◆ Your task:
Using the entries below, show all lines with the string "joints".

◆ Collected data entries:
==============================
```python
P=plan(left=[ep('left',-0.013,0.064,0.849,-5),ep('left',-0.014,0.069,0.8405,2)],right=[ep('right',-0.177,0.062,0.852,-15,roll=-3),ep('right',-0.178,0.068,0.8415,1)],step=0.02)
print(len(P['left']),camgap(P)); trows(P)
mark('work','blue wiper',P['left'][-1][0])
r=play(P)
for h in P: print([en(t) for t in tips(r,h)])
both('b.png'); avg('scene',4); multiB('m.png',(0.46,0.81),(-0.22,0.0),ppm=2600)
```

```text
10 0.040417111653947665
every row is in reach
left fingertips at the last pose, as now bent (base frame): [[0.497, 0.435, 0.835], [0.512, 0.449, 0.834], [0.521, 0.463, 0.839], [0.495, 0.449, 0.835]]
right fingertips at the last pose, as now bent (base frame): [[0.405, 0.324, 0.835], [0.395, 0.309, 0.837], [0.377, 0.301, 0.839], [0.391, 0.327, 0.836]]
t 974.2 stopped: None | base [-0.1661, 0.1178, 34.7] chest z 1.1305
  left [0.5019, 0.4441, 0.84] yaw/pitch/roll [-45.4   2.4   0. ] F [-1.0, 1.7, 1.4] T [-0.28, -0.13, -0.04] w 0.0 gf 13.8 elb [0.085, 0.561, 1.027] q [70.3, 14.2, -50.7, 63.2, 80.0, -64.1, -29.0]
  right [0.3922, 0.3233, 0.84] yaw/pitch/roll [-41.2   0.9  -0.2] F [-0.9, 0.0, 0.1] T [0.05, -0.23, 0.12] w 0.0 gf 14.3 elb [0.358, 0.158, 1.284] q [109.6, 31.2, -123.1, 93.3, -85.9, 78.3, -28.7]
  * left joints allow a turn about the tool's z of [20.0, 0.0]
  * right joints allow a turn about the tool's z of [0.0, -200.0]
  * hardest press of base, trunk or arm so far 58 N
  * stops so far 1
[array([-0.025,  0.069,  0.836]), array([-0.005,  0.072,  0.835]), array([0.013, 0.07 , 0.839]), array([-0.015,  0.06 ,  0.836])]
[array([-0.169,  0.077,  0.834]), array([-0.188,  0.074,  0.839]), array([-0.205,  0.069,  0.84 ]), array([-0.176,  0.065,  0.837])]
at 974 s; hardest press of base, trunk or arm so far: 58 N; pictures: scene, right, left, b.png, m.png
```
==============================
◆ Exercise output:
  * left joints allow a turn about the tool's z of [20.0, 0.0]
  * right joints allow a turn about the tool's z of [0.0, -200.0]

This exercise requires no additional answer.